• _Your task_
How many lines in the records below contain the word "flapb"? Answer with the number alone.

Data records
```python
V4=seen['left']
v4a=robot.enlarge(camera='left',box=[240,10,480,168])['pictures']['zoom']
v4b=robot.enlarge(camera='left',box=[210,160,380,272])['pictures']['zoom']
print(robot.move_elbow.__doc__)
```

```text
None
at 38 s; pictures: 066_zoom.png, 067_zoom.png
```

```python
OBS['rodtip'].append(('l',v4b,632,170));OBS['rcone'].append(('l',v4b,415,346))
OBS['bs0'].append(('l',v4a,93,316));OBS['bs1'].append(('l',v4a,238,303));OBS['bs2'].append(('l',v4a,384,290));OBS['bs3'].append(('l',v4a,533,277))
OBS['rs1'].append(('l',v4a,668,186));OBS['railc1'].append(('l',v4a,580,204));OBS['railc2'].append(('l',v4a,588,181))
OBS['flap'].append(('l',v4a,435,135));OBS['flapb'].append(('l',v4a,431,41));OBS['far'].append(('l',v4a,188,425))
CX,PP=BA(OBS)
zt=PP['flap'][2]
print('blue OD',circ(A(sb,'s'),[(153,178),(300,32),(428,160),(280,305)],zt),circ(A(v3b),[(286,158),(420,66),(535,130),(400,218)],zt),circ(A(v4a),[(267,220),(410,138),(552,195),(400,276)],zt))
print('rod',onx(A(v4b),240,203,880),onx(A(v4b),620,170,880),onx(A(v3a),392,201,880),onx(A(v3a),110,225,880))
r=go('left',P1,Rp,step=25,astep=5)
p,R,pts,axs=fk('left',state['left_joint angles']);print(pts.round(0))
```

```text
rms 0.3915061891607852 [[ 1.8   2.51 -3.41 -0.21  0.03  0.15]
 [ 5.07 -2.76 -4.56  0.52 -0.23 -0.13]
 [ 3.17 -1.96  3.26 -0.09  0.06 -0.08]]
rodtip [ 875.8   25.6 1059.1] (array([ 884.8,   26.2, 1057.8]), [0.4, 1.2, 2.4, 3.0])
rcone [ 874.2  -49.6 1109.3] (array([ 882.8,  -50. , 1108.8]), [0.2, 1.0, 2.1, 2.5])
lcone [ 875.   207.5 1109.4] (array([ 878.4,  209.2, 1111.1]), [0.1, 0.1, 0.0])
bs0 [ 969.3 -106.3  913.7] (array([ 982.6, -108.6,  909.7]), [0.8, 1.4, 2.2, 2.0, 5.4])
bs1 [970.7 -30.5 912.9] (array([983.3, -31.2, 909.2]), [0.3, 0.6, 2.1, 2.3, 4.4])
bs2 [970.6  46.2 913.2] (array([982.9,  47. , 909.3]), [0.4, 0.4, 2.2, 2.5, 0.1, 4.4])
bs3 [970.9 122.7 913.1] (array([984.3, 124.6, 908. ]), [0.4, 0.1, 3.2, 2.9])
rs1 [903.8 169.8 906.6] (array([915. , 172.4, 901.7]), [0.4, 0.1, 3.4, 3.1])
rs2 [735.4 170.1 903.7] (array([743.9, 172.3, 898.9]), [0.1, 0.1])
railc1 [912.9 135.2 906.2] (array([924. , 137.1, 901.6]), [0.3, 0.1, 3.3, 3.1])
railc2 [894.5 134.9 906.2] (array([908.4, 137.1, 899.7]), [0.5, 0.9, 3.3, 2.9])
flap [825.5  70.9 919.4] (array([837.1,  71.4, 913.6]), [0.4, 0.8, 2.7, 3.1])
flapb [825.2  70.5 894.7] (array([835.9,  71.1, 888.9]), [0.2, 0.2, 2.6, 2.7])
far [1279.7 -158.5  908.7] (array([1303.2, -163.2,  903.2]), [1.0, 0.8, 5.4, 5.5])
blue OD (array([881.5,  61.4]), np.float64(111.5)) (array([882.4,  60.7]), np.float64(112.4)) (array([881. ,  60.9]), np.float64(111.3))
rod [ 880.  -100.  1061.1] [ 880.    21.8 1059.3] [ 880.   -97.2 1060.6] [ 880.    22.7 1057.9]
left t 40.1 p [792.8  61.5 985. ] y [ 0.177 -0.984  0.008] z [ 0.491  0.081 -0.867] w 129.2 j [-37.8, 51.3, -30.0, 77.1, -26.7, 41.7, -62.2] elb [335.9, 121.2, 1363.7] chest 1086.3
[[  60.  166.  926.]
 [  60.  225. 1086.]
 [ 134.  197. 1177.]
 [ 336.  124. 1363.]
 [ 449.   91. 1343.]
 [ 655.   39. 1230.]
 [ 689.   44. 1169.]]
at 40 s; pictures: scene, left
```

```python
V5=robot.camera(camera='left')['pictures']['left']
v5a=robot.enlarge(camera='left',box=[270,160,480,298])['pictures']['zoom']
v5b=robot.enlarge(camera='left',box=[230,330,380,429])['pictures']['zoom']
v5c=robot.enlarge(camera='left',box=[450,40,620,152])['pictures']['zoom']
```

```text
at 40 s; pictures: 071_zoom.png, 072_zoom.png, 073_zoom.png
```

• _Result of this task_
2